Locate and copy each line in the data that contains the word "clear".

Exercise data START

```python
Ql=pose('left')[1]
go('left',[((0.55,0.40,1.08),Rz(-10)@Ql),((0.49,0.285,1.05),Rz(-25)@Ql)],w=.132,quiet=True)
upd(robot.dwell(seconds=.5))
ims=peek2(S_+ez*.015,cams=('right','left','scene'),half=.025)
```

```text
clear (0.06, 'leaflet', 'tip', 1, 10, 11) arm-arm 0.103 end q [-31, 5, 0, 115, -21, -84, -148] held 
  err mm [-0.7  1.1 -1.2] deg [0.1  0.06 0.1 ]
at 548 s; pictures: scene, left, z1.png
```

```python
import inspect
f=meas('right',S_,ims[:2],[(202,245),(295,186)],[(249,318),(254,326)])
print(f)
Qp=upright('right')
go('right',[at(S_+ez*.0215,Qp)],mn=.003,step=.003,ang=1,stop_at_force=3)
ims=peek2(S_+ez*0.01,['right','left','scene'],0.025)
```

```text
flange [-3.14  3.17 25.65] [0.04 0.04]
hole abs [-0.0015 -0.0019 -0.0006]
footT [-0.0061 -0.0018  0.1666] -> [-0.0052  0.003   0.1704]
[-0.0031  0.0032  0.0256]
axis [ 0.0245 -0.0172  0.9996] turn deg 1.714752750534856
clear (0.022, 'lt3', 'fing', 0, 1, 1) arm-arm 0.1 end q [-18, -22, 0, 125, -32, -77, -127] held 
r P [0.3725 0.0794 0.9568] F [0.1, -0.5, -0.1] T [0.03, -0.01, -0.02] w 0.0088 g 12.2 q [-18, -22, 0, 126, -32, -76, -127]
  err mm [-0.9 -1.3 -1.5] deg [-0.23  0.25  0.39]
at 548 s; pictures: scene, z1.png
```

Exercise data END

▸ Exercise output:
clear (0.06, 'leaflet', 'tip', 1, 10, 11) arm-arm 0.103 end q [-31, 5, 0, 115, -21, -84, -148] held 
clear (0.022, 'lt3', 'fing', 0, 1, 1) arm-arm 0.1 end q [-18, -22, 0, 125, -32, -77, -127] held 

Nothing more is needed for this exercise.